インドのタタモータースは4日、新型『ナノ』の初回抽選販売分10万台に対して、20万3000人から予約を受け付けたと発表した。倍率は2倍と意外にも低調だ。
タタは3月23日、新型ナノの価格を11万2735ルピー(約21万7000円)からにすると正式発表。混乱を避けるため、初回ロットの10万台については、予約による抽選販売方式を導入した。
予約は4月9日から25日までの期間限定で実施。タタはインド銀行と協力し、国内1000都市、合計3万拠点の銀行やタタディーラーなどで予約を受け付けた。予約シートは300ルピー(約580円)で販売され、予約が完了するとデポジットとして、最低2999ルピー(約5800円)を支払う仕組みだ。

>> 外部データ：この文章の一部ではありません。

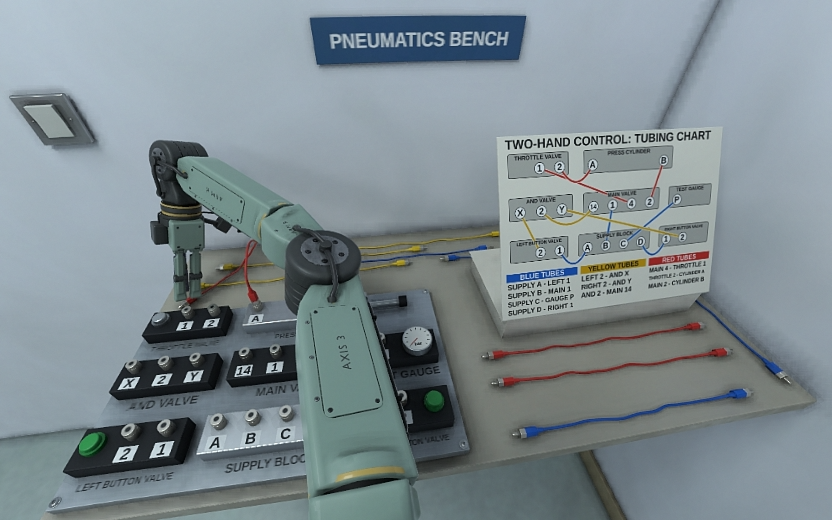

タタによると、発表から4月25日の予約締切までの約1か月間に、ナノのウェブサイトには約3000万件のアクセスが殺到。販売店には実車をひと目見ようと、約140万人が押し寄せたという。しかし、約61万人が予約シートを購入したものの、実際にナノの予約を済ませたのは、20万3000人にとどまった。

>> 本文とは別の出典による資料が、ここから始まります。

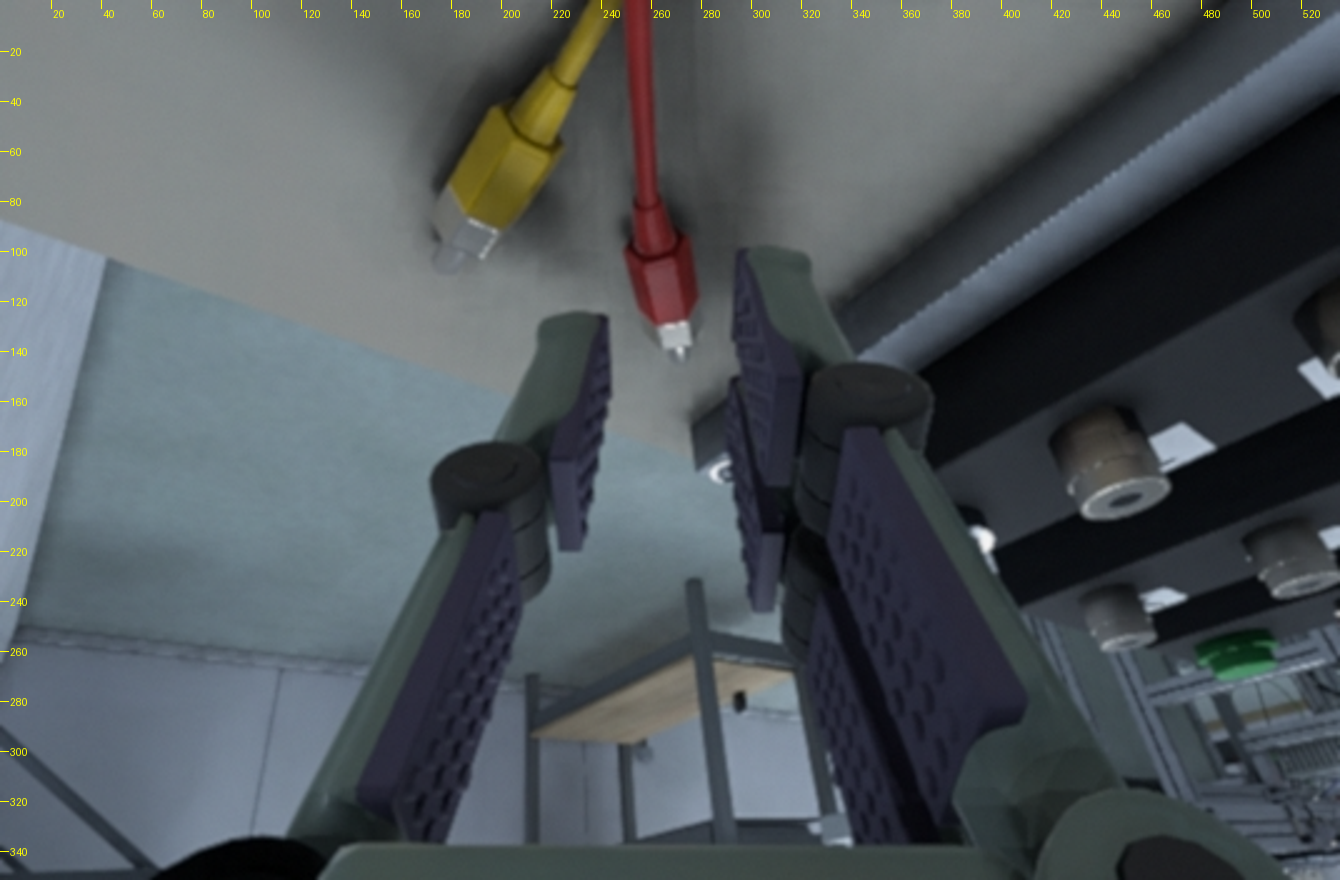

ナノは3グレードを設定。最もベーシックな「スタンダード」は11万2735ルピー(約21万7000円)、中級の「CX」は13万9780ルピー(約26万9000円)、最上級の「LX」は17万0335ルピー(約32万8000円)となる。予約した顧客の50%は、最上級のLXを選択。CXは30%、ベーシックなスタンダードは20%にとどまった。支払い方法は、顧客の70%がローン、30%が現金を選択したという。
ナノは7月からインド国内で納車がスタートする予定。初回販売10万台に対して20万件の予約ということは、倍率は2倍とそれほど人気は過熱しなかった。タタは新工場が稼動する2010年末に、ナノの年産台数を35万台へ引き上げる計画。それまでは、顧客も様子見といったところだろうか。